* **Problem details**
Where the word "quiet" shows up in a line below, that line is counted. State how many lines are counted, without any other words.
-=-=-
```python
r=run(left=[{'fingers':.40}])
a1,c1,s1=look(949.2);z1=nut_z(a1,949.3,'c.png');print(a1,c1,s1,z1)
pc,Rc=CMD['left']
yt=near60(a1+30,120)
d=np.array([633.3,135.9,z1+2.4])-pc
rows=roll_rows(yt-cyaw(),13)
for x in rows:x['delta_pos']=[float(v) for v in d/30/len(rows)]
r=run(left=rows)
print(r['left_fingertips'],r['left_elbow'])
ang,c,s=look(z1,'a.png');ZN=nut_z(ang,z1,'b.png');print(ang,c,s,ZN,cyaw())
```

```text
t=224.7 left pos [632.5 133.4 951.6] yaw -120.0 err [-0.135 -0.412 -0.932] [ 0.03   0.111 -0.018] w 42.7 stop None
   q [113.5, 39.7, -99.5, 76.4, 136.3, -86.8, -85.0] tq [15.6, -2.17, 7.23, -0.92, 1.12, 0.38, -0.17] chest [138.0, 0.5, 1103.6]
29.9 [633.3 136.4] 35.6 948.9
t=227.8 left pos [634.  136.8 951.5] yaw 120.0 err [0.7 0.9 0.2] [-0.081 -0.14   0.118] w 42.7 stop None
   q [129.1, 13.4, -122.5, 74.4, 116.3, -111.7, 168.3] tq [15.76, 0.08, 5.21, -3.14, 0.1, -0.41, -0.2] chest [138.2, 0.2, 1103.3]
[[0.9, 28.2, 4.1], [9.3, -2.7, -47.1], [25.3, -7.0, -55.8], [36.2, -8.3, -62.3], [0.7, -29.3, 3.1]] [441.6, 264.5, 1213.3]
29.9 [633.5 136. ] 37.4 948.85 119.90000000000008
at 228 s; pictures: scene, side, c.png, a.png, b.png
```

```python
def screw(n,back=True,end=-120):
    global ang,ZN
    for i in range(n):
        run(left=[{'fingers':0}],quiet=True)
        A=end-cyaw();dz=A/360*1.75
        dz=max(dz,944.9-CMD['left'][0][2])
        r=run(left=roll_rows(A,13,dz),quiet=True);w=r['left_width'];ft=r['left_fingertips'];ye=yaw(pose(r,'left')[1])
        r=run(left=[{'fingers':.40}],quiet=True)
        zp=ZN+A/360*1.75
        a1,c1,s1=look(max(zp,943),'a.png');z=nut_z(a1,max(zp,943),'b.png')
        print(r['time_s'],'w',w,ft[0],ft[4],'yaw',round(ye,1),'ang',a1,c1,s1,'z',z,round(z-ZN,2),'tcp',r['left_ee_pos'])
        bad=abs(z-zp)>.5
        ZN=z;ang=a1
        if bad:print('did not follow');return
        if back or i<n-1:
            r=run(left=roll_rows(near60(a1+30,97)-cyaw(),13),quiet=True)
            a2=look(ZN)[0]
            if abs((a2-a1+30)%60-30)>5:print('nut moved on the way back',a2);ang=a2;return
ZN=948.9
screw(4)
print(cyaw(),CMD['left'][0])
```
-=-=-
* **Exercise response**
4